55 FF 2022 1539 56 FF 2022 1536
Ordonnance sur la protection du climat Rapport explicatif
5.4 Conséquences pour l’économie
Conformément à l’art. 5, al. 2, LCl, l’élaboration de feuilles de route pour les entreprises est facultative. Les entreprises qui établissent une feuille de route en vue d’un encouragement au titre de l’art. 6 LCl ont une charge de travail supplémentaire et des dépenses de conseil. Le processus d’élaboration de cette feuille de route et cette dernière aident les entreprises à identifier les mesures de réduction des émissions qui sont les plus efficaces et les plus tangibles à leur niveau. La mise en œuvre des mesures engendre cependant d’autres coûts. L’encouragement de technologies et de processus innovants soutient les entreprises pionnières dans leur transition. Il est proposé tant aux grandes entreprises qu’aux PME (pour ces dernières, dans le cadre d’une feuille de route pour les branches, p. ex.). Cet encouragement atténue les obstacles financiers et contribue – y compris de manière indirecte à travers le transfert des connaissances facilité par les rapports – à établir et à étendre l’utilisation des nouvelles technologies dans l’industrie. Cette démarche est indispensable pour que le secteur industriel réduise ses émissions à l’horizon 2050 d’au moins 90 % par rapport à leur niveau de 1990. De plus, les encouragements peuvent être déterminants pour les premières applications du CSC et des NET. La couverture des risques pour les réseaux thermiques et les accumulateurs thermiques de longue durée encourage leur diffusion en Suisse. Les aspects relatifs à la construction, à l’exploitation et aux coûts de stockage doivent encore être clarifiés notamment s’agissant des accumulateurs thermiques de longue durée. Grâce à la publication des principales données, les dispositions prévues facilitent également le transfert des connaissances entre les acteurs économiques. La plateforme d’adaptation améliorera la collaboration entre la Confédération, les cantons et les milieux économiques et scientifiques en matière d’adaptation aux changements climatiques. Les dispositions de l’ordonnance fournissent au secteur financier des instruments facultatifs pour évaluer sa contribution à un développement à faible taux d’émissions capable de lutter contre les changements climatiques.

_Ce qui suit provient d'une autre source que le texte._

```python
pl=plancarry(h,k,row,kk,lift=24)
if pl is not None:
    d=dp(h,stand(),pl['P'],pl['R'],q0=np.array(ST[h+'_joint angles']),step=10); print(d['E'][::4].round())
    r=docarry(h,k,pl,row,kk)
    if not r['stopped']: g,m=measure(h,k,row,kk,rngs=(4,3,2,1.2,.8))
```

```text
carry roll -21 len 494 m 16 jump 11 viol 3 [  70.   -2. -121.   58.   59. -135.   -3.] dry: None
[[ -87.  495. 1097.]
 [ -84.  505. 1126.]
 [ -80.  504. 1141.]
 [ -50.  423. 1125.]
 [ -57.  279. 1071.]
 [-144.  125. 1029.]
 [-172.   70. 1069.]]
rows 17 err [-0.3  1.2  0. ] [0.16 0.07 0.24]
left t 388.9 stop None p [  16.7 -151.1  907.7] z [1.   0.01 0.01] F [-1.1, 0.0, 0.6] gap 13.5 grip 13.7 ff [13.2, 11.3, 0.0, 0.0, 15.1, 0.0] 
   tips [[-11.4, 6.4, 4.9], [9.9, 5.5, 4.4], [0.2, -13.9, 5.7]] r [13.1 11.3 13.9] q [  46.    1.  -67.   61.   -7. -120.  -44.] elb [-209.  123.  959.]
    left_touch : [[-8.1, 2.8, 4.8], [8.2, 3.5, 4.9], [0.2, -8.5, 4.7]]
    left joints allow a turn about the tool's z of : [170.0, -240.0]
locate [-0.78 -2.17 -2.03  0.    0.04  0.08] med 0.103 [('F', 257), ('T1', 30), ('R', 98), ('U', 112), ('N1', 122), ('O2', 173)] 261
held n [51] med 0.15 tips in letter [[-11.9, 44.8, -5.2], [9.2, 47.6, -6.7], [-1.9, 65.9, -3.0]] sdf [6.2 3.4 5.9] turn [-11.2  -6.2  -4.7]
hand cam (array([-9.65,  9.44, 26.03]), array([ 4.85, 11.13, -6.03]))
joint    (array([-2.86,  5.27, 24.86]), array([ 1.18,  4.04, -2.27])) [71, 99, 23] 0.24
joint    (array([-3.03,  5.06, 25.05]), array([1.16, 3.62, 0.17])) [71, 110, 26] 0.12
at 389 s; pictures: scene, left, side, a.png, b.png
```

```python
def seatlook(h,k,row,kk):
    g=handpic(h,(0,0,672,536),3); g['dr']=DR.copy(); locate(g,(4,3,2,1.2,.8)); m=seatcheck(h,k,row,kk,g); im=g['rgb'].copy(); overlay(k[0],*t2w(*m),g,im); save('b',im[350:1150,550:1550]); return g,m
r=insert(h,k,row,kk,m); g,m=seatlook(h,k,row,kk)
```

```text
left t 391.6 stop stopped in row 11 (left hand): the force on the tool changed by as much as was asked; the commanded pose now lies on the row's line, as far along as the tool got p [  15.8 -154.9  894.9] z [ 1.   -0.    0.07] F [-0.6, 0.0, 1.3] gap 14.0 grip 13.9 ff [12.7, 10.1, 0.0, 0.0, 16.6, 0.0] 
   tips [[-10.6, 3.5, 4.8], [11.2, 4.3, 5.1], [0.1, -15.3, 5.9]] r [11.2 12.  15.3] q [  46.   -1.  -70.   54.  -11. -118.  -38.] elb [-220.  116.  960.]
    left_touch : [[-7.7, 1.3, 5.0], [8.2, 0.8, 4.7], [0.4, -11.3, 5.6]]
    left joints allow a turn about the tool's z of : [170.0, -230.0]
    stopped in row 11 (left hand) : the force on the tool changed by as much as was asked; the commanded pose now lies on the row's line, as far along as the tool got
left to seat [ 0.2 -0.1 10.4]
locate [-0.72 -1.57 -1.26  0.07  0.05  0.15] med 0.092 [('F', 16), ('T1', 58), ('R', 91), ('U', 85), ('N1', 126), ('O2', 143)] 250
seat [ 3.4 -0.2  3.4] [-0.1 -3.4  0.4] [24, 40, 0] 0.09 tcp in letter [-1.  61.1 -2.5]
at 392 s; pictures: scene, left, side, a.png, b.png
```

Ordonnance sur la protection du climat Rapport explicatif
6 Relation avec le droit international
L’ordonnance proposée est compatible avec les engagements internationaux de la Suisse et avec l’accord sur le climat. Conformément aux directives de la Convention-cadre des Nations unies sur les changements climatiques (CCNUCC), le transport aérien international n’est généralement pas comptabilisé dans les objectifs climatiques. En prenant en considération les émissions de ce dernier, la Suisse ouvre une nouvelle voie, qui est cependant conciliable avec les obligations internationales de rendre compte. L’intégration du trafic aérien et de ses effets climatiques dans la troposphère supérieure et la stratosphère inférieure fait également l’objet de discussions dans d’autres pays, tels que le Royaume-Uni et l’Espagne.
7 Protection des données
L’art. 40b de la loi sur le CO2 autorise les autorités fédérales ou les services et personnes compétents à consulter et à traiter des données personnelles, y compris des données sensibles concernant des poursuites ou sanctions pénales ou administratives, lorsque cela est nécessaire à l’accomplissement de leurs tâches et obligations visées dans cette ordonnance.